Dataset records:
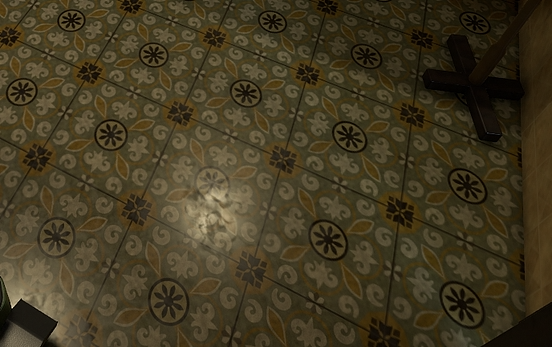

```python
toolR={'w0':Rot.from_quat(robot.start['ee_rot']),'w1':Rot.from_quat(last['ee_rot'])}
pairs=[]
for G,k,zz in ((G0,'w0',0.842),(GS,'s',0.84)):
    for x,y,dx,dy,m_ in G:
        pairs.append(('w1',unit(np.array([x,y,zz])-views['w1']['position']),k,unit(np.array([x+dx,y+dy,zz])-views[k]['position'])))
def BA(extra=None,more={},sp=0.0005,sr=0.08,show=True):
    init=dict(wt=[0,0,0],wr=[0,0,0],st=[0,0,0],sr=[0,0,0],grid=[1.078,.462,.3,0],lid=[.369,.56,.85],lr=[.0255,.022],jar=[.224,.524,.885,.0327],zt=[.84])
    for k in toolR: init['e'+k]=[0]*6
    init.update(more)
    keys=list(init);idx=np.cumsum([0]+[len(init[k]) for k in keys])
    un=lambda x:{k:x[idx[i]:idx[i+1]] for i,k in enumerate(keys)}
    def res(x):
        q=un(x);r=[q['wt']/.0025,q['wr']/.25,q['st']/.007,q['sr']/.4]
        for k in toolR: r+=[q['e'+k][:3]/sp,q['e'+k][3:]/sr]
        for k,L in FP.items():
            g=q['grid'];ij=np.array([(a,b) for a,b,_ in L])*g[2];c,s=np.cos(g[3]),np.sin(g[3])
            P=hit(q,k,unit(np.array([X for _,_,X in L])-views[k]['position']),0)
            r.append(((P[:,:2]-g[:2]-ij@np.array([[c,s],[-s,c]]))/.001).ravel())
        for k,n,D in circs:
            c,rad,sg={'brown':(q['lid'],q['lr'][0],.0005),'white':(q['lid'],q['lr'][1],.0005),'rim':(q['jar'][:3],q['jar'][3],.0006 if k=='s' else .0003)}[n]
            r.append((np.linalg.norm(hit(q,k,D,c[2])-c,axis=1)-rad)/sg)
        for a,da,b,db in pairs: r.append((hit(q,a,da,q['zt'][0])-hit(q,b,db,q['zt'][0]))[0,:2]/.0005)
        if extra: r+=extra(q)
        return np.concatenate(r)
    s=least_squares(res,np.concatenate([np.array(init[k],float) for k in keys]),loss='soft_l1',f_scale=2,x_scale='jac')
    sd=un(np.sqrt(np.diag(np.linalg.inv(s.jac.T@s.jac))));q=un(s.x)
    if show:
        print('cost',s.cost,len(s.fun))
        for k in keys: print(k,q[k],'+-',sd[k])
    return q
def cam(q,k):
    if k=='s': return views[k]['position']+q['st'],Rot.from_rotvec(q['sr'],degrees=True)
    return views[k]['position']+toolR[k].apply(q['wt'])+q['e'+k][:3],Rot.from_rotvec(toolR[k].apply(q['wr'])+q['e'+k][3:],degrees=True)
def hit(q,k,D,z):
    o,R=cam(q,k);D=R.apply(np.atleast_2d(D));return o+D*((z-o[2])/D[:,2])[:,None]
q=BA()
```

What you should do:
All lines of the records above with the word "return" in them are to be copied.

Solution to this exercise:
        return np.concatenate(r)
    return q
    if k=='s': return views[k]['position']+q['st'],Rot.from_rotvec(q['sr'],degrees=True)
    return views[k]['position']+toolR[k].apply(q['wt'])+q['e'+k][:3],Rot.from_rotvec(toolR[k].apply(q['wr'])+q['e'+k][3:],degrees=True)
    o,R=cam(q,k);D=R.apply(np.atleast_2d(D));return o+D*((z-o[2])/D[:,2])[:,None]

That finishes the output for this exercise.